Nuovo no dei vescovi del Perù alla depenalizzazione dell’aborto
In una breve dichiarazione l’episcopato del Perù, ieri, ha lamentato che la Commissione
del Congresso nazionale che si occupa delle riforme da introdurre al Codice penale
abbia dato il via libera alla discussione sulla depenalizzazione dell’aborto. “Riteniamo,
scrivono i vescovi, che questa decisione sia già di per sé una minaccia, seppure latente,
al diritto alla vita di persone indifese e innocenti”. I presuli rivolgono a “tutti
cittadini che devono prendere decisioni su questo tema” un appello per “misurare le
terribili conseguenze” delle loro azioni e delle loro scelte. D’altra parte ricordano
al Congresso e a tutte le autorità pubbliche, che questa decisione - che apre la strada
alla legalizzazione dell’aborto seppure in condizioni particolari - “non riflette
il sentimento del popolo peruviano, chiaramente schierato in favore della vita”. In
considerazione di questi nuovi fatti, i presuli indirizzano a “tutte le persone di
buona volontà” un’esortazione a “mantenersi in uno stato di allerta per difendere
la vita di ognuno e di tutti dal suo concepimento fino alla morte naturale”. Lo scorso
13 ottobre, mons. Hector Miguel Cabrejos Vidarte, arcivescovo di Trujillo e Presidente
della conferenza episcopale peruviana in una nota aveva già sottolineato che "il primo
diritto di una persona è quello di vivere; a nessuno compete attribuirlo ad alcuni
e privarlo ad altri”. “Se in Perù non c'è la pena di morte per i peggiori criminali
– si chiedeva il presule - come è possibile che siamo in grado di accettare la pena
di morte per un embrione che non ha nemmeno il tempo di commettere errori e non può
neanche difendersi? È giusto tutto questo? È umano?”. Inoltre – affermava la nota
di mons. Cabrejos Vidarte - “non è il riconoscimento da parte di altri a stabilire”
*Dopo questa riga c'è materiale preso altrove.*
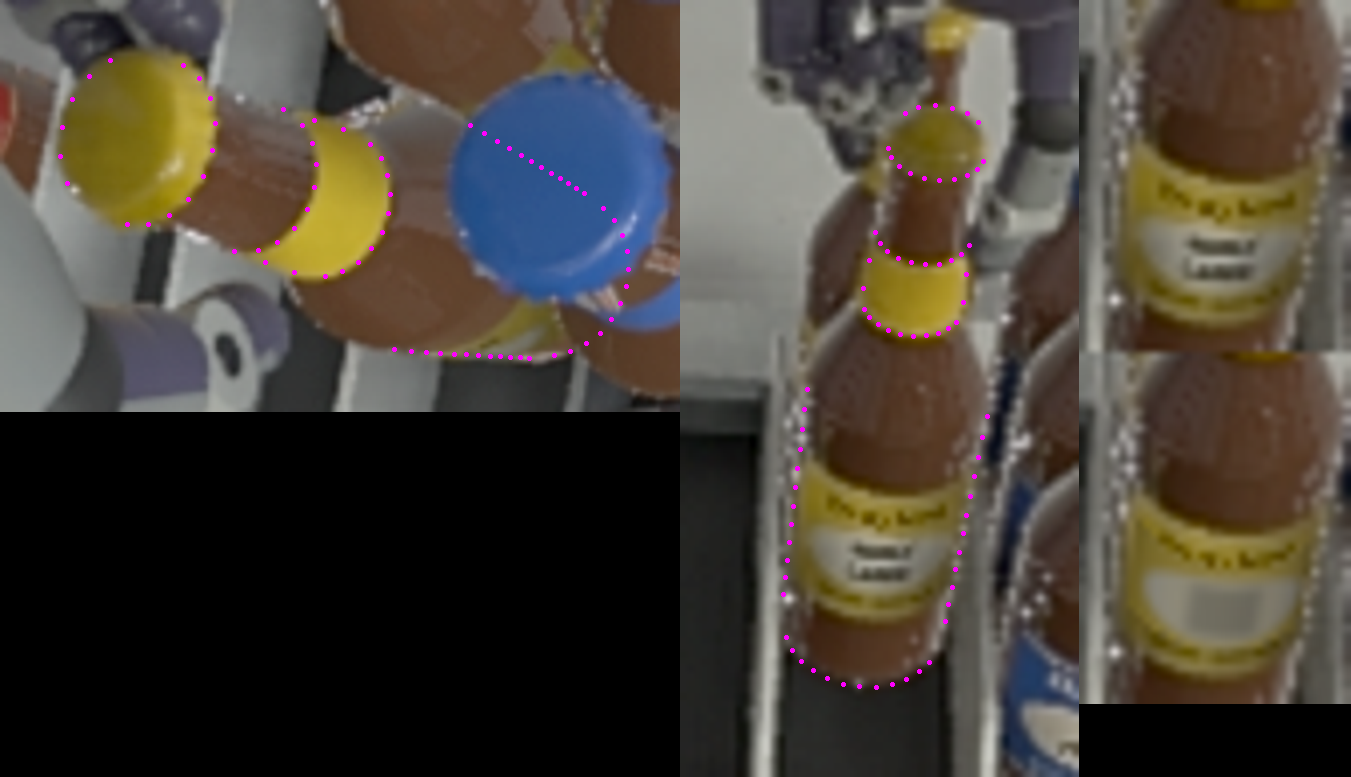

chi gode del diritto di vivere e chi no, “ma qualcosa di precedente”: negare questo
diritto è dunque una discriminazione, una vera e propria “ingiustizia”. La Costituzione
peruviana – si legge nella nota - riconosce che la vita umana inizia dal concepimento,
e sottolinea che il concepito è un soggetto di diritto a tutti gli effetti. E il più
grande di questi diritti è proprio quello alla vita”. Quindi “nessun motivo può conferire
oggettivamente il diritto di disporre della vita degli altri, anche nella sua fase
iniziale”. “Anche il cosiddetto aborto terapeutico – rilevava il presidente dei vescovi
del Perù - è la via ad una pianificazione sistematica eugenetica delle nascite” e
“sta aprendo la strada ad una cultura dell’eutanasia” secondo la quale in determinate
circostanze la vita “non è considerata degna di essere vissuta”. Anche nel caso tragico
dello stupro – spiega - abortire significa considerare che “la vita della madre vale
più di quella del bambino”. Invece “tutti gli esseri umani hanno la stessa dignità
e uguale valore”. (L.B.)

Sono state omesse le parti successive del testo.